Although child labour, whether domestic or bonded, is abolished in India by Child Labour Prohibition and Regulation Act, it still exists.
All ministries should probe to know the ground realities and rehabilitate the child workers by infusing warmth in their life and defusing their burden of labour. There are millions of children who are forced by economic circumstances into conditions of slavery and sexual abuse, this problem should be solved.
Today, we need to feel the whole world is our family. Religion of the heart must be spontaneous response to people in need. We should have empathy – the ability to understand victim’s pain in our heart.
Activists say that there has been little progress in curbing child labour since its ban. This is because the official attitude towards the social evil of child labour is turning a blind eye. It’s taken as part of life. So, the state remains powerless to help millions of children who are under the yoke of ‘child labour’.

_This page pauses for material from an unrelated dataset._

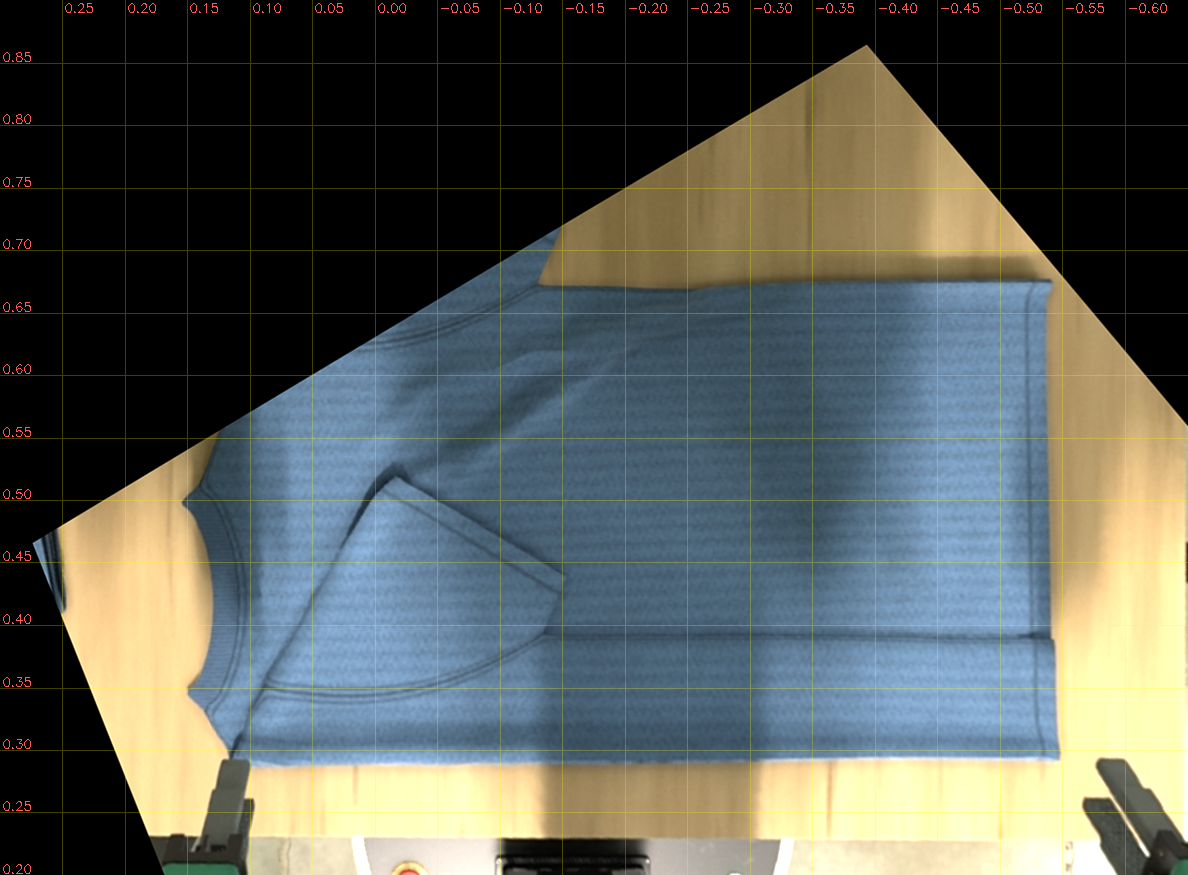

Therefore, many ask, should the starving and unwanted children be allowed to starve to death without employment, without adoption and giving them to strangers for safekeeping, until the government is fully equipped to accommodate them till they attain the age required for employment, or till the government acts as the genuine middleman – a good Samaritan, to eliminate these corrupt practices of child labour? Until then, to whom should the unwanted and starving children, be given? Should they work to live or die of starvation?